On the one hand, yes, too much is made of them, and a movie that’s worth watching at all is worth watching more than once, i.e., worth watching knowing what’s coming…
…On the other hand, discovery is a particular form of and element of appreciation—and the best way to discover what a movie has to offer is by watching the movie.
I just finished rewatching THE SIXTH SENSE with various family members. We’ve all seen it before. It holds up brilliantly to multiple rewatchings. There’s a lot going on beyond The Twist…
…but every time I watch it, I’m grateful to have had seen it in theaters on opening weekend, not knowing there was a twist at all.

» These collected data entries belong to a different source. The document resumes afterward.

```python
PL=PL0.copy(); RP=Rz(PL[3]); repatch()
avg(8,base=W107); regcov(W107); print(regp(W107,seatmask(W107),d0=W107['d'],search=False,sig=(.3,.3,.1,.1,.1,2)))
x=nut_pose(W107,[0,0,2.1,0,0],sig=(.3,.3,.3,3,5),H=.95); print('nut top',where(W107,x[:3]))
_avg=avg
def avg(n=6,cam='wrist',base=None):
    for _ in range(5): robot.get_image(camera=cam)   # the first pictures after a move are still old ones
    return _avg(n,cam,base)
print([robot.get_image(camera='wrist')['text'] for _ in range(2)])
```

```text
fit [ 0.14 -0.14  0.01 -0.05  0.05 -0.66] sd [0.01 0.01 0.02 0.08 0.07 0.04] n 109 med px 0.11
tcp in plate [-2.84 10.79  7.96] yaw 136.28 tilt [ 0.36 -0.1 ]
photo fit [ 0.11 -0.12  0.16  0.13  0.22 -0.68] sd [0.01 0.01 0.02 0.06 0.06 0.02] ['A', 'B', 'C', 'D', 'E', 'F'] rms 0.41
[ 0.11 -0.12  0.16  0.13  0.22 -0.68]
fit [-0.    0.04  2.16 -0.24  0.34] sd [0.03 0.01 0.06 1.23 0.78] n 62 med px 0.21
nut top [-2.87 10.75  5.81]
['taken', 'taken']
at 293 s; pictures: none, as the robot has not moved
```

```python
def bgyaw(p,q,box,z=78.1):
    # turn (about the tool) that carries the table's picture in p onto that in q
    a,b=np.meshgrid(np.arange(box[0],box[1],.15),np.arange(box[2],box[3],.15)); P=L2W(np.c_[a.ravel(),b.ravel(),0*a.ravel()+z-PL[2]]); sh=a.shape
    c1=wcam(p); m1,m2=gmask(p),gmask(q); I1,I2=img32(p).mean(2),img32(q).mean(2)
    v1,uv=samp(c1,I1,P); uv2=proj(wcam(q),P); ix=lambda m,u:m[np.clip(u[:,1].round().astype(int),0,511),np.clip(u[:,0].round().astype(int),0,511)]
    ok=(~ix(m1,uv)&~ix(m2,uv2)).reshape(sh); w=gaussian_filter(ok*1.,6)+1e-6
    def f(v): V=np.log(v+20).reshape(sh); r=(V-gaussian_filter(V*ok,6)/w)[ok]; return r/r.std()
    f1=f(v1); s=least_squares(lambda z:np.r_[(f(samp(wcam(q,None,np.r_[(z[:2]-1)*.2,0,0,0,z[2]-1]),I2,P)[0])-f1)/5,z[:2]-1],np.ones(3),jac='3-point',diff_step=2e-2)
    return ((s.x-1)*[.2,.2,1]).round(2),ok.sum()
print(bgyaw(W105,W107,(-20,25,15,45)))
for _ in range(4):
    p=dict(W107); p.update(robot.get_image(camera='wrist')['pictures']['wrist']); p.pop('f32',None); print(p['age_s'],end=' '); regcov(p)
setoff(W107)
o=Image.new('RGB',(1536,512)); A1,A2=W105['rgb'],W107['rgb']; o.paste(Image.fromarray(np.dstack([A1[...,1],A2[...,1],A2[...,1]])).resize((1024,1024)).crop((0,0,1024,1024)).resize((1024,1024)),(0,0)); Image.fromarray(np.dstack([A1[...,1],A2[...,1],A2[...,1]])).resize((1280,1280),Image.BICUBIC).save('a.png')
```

That first cold viewing is vital to my ongoing appreciation of the film. Every time I watch it, I appreciate how it worked on me that first time.
The opening sleight of hand tricked me so utterly that after Malcolm is shot and we find him watching Cole reading his notes, I turned to my father and whispered, “The whole point of that prologue was motivation. It’s to establish his need for redemption by helping this boy.”
Which, of course, is exactly what Shyamalan wanted me to think. He used my familiarity with narrative conventions I’d seen in any number of other films to hide his big secret in plain sight.
As the film unfolded, I found it satisfying on almost every level. As the arcs wrapped up (Cole conquering his fear of ghosts and proneness to injury, communicating with his mother, etc.), I felt the end approaching—but it seemed there was one problem that couldn’t be fixed.
The unfixable problem, the corner it seemed the filmmaker had painted himself into, was Malcolm’s failing marriage. There just wasn’t time to bring that storyline to a satisfying conclusion. (Heh heh heh)
I will never forget the wide-eyed anticipation I felt when Anna drops something and we hear it rolling under the chair.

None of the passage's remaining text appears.